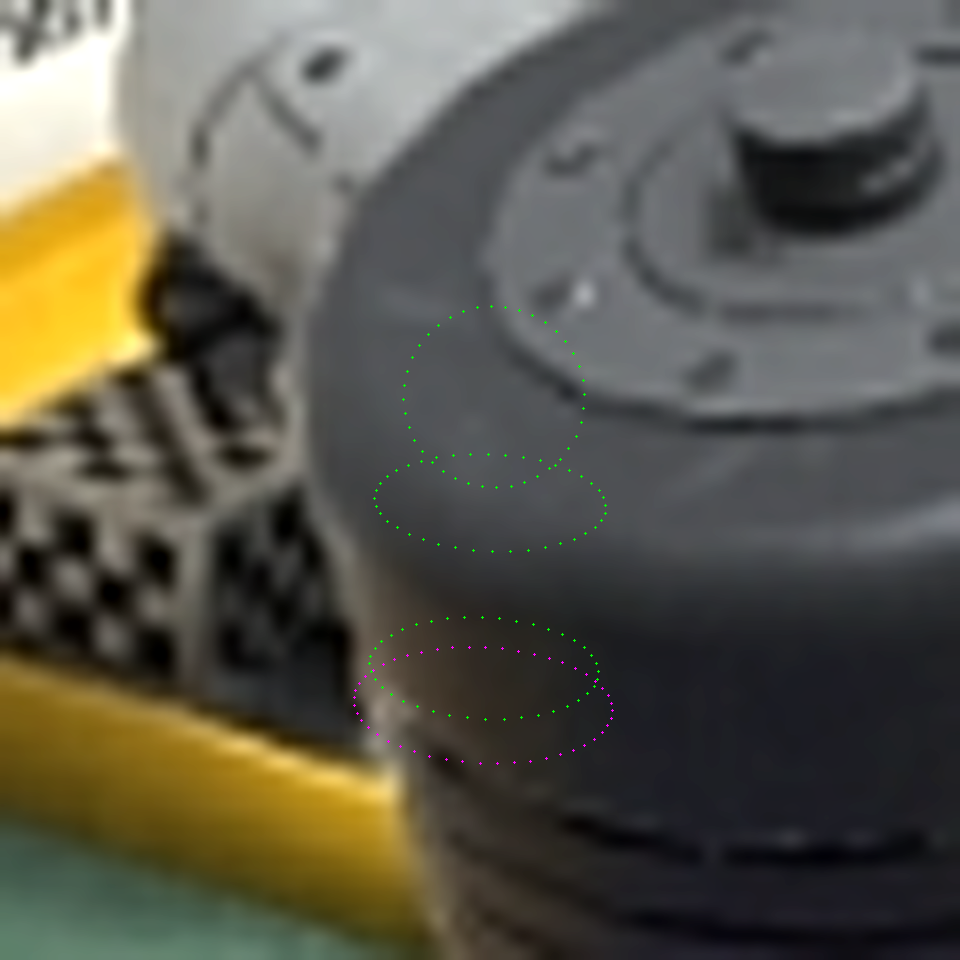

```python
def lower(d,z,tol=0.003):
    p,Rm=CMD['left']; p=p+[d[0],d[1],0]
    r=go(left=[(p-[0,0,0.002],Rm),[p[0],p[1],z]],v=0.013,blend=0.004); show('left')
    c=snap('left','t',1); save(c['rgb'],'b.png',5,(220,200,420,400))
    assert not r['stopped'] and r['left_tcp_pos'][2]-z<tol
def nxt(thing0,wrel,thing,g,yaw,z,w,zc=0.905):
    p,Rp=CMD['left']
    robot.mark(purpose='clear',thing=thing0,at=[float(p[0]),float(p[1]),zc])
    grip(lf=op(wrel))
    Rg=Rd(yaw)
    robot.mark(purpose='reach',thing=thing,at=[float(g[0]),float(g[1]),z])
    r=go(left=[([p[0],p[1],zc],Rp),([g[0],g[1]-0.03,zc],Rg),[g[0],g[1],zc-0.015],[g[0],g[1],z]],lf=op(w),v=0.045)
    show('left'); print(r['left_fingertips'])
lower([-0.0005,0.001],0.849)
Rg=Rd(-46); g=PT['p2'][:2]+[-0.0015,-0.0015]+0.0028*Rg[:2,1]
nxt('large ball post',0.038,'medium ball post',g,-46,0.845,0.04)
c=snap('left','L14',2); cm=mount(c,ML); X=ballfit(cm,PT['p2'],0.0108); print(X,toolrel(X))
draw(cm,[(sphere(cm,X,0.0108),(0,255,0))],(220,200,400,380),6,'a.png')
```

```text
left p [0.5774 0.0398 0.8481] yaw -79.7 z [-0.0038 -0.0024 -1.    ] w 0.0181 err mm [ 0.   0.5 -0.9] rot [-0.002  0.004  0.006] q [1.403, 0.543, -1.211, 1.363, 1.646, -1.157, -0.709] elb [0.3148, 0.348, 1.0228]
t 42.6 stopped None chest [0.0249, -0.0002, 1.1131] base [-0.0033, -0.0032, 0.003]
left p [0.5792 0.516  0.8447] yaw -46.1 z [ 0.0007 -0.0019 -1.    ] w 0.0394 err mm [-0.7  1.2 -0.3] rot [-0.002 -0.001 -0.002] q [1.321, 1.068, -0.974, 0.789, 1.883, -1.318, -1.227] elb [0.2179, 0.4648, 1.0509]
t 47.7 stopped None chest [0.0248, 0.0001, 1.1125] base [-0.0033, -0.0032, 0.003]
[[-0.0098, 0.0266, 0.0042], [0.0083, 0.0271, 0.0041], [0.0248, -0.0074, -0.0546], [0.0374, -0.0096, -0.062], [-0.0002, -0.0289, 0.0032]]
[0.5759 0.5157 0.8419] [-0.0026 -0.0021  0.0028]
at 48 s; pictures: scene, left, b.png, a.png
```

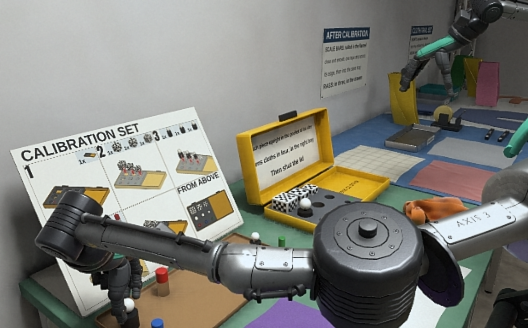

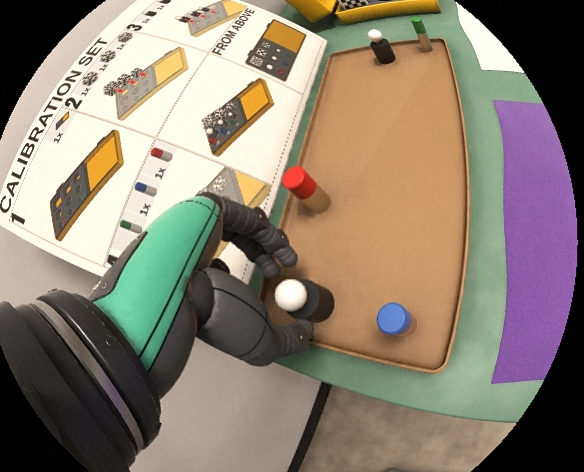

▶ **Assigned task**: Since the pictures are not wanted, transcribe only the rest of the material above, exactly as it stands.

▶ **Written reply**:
```python
def lower(d,z,tol=0.003):
    p,Rm=CMD['left']; p=p+[d[0],d[1],0]
    r=go(left=[(p-[0,0,0.002],Rm),[p[0],p[1],z]],v=0.013,blend=0.004); show('left')
    c=snap('left','t',1); save(c['rgb'],'b.png',5,(220,200,420,400))
    assert not r['stopped'] and r['left_tcp_pos'][2]-z<tol
def nxt(thing0,wrel,thing,g,yaw,z,w,zc=0.905):
    p,Rp=CMD['left']
    robot.mark(purpose='clear',thing=thing0,at=[float(p[0]),float(p[1]),zc])
    grip(lf=op(wrel))
    Rg=Rd(yaw)
    robot.mark(purpose='reach',thing=thing,at=[float(g[0]),float(g[1]),z])
    r=go(left=[([p[0],p[1],zc],Rp),([g[0],g[1]-0.03,zc],Rg),[g[0],g[1],zc-0.015],[g[0],g[1],z]],lf=op(w),v=0.045)
    show('left'); print(r['left_fingertips'])
lower([-0.0005,0.001],0.849)
Rg=Rd(-46); g=PT['p2'][:2]+[-0.0015,-0.0015]+0.0028*Rg[:2,1]
nxt('large ball post',0.038,'medium ball post',g,-46,0.845,0.04)
c=snap('left','L14',2); cm=mount(c,ML); X=ballfit(cm,PT['p2'],0.0108); print(X,toolrel(X))
draw(cm,[(sphere(cm,X,0.0108),(0,255,0))],(220,200,400,380),6,'a.png')
```

```text
left p [0.5774 0.0398 0.8481] yaw -79.7 z [-0.0038 -0.0024 -1.    ] w 0.0181 err mm [ 0.   0.5 -0.9] rot [-0.002  0.004  0.006] q [1.403, 0.543, -1.211, 1.363, 1.646, -1.157, -0.709] elb [0.3148, 0.348, 1.0228]
t 42.6 stopped None chest [0.0249, -0.0002, 1.1131] base [-0.0033, -0.0032, 0.003]
left p [0.5792 0.516  0.8447] yaw -46.1 z [ 0.0007 -0.0019 -1.    ] w 0.0394 err mm [-0.7  1.2 -0.3] rot [-0.002 -0.001 -0.002] q [1.321, 1.068, -0.974, 0.789, 1.883, -1.318, -1.227] elb [0.2179, 0.4648, 1.0509]
t 47.7 stopped None chest [0.0248, 0.0001, 1.1125] base [-0.0033, -0.0032, 0.003]
[[-0.0098, 0.0266, 0.0042], [0.0083, 0.0271, 0.0041], [0.0248, -0.0074, -0.0546], [0.0374, -0.0096, -0.062], [-0.0002, -0.0289, 0.0032]]
[0.5759 0.5157 0.8419] [-0.0026 -0.0021  0.0028]
at 48 s; pictures: scene, left, b.png, a.png
```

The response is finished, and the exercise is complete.